CLOUDDWELLERS
door Harma Heikens
Deze tentoonstellingstekst verscheen bij de tentoonstelling OP DE HUID.
“Leave him in peace, he’s a clouddweller,” Stalin said of Boris Pasternak. Although he knew the author was writing the anti-Soviet novel Doctor Zhivago, Stalin is said to be so captivated by Pasternak’s poetic skills that he crossed Pasternak’s name off an execution list during the Great Purge.
De realistische, virtuoos geschilderde doeken van Anya Janssen doen denken aan film stills: Ze lijken vluchtige, betekenisvolle fragmenten uit een onbestemd maar toch vertrouwd voorkomend groter verhaal waarvan de plot ongewis blijft. Onder het oppervlak van het doek is er de suggestie van beweging. Haar protagonisten, vaak afgebeeld in sprookjesachtige, surreële settings, zijn zo minutieus gekarakteriseerd dat je denkt ze te herkennen, maar hun identiteit blijft even ambigu als het drama waarin ze figureren.

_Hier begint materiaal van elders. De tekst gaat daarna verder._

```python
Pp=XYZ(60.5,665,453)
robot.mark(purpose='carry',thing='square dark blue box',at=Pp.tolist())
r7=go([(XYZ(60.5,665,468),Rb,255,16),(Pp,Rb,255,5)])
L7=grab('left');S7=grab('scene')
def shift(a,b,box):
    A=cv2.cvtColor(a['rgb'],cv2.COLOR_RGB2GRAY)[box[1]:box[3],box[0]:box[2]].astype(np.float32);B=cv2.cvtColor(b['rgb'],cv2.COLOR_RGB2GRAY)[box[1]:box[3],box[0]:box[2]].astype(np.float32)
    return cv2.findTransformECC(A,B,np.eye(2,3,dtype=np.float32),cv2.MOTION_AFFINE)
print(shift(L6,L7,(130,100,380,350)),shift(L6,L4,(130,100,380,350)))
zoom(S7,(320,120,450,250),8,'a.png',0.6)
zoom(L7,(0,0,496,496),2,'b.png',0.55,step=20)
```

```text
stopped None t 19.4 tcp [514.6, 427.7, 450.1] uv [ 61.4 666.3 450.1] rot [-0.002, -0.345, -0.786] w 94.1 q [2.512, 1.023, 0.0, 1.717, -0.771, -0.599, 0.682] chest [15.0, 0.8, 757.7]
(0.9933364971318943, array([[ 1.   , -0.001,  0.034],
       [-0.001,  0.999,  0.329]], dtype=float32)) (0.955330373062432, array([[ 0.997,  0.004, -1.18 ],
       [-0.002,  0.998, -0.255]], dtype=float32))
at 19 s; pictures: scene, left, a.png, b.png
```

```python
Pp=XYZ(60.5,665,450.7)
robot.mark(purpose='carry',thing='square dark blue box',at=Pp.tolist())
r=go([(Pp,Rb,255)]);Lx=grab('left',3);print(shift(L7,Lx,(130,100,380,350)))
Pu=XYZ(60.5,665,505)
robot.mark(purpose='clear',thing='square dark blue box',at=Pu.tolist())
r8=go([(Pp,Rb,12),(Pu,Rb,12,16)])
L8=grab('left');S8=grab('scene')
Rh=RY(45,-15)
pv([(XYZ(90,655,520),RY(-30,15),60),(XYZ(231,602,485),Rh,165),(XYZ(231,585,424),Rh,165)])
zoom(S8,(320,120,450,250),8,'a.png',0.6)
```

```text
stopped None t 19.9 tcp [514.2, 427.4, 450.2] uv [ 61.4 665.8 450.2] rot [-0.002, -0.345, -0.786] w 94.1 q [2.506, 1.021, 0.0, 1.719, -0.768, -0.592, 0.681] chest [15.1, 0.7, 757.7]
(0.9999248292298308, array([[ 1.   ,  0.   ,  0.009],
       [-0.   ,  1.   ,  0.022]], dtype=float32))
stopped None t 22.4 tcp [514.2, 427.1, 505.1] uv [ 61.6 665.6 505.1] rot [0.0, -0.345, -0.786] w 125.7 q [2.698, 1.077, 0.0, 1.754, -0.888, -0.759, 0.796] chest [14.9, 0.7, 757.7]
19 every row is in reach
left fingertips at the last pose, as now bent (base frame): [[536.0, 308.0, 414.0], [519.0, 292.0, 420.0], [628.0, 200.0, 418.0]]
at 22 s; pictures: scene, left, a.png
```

Het is Janssen dan ook niet te doen om het vertellen van een eenduidige geschiedenis of om het vastleggen van een voorbijgaand moment, maar eerder om te raken aan de onkenbare wereld die schuilgaat achter het zintuiglijk waarneembare. Ze maakt binnen de vier hoeken van het schilderij een onbestendige werkelijkheid voelbaar waarin al- les stroomt en een voortdurende metamorfose ondergaat. Een werkelijkheid die zich onttrekt aan de symbolische orde van de taal, en waarin levend en levenloos, goed en kwaad, bloei en verval, heden en verleden geen tegenstellingen zijn maar manifestaties van één en hetzelfde. Een wereld waarvan we door de esthetische overtuigingskracht van haar werk een glimp kunnen opvangen.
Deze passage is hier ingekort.